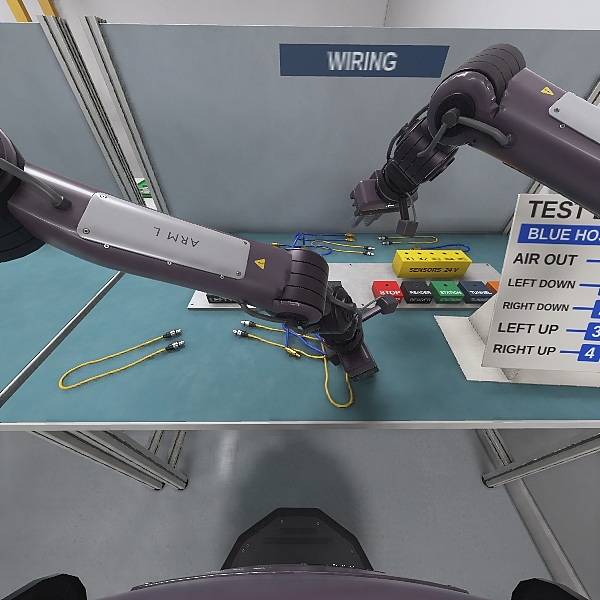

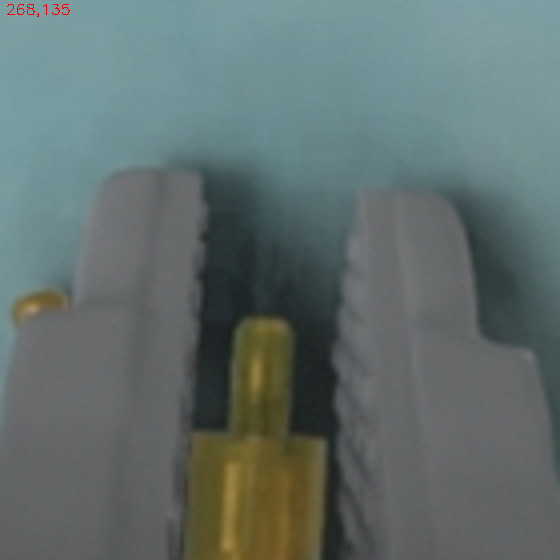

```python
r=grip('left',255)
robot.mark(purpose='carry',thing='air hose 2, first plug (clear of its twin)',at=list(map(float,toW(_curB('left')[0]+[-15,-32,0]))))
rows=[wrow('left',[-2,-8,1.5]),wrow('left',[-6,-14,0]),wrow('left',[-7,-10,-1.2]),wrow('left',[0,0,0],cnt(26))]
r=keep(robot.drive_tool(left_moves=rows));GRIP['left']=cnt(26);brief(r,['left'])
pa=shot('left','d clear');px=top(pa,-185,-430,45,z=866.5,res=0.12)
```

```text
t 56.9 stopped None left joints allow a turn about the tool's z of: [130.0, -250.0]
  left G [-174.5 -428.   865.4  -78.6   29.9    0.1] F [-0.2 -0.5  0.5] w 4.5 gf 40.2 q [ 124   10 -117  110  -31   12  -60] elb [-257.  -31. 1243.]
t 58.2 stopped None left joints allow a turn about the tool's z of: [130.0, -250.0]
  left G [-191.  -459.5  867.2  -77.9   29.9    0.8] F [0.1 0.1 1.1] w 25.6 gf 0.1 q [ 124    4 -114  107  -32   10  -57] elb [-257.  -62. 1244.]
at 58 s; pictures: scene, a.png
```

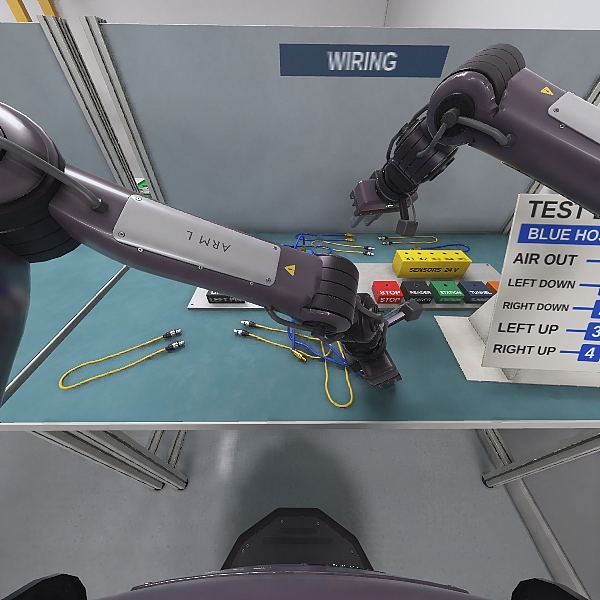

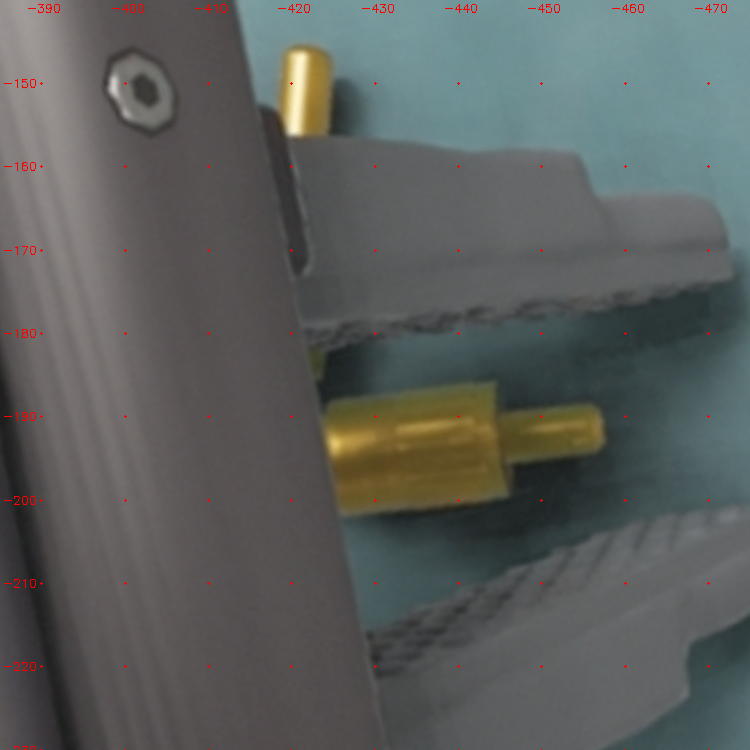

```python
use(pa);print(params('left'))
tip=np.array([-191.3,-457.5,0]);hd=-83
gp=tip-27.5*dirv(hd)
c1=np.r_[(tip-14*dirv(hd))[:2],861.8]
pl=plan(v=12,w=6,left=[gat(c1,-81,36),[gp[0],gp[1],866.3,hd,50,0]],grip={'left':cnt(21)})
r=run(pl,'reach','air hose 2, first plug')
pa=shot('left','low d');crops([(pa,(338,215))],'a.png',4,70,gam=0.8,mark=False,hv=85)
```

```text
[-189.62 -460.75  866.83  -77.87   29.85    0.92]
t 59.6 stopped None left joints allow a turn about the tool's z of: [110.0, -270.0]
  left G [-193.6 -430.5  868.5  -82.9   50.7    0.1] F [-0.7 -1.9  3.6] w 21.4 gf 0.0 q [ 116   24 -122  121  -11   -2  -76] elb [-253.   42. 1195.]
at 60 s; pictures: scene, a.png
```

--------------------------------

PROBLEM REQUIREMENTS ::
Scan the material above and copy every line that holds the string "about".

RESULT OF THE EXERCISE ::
t 56.9 stopped None left joints allow a turn about the tool's z of: [130.0, -250.0]
t 58.2 stopped None left joints allow a turn about the tool's z of: [130.0, -250.0]
t 59.6 stopped None left joints allow a turn about the tool's z of: [110.0, -270.0]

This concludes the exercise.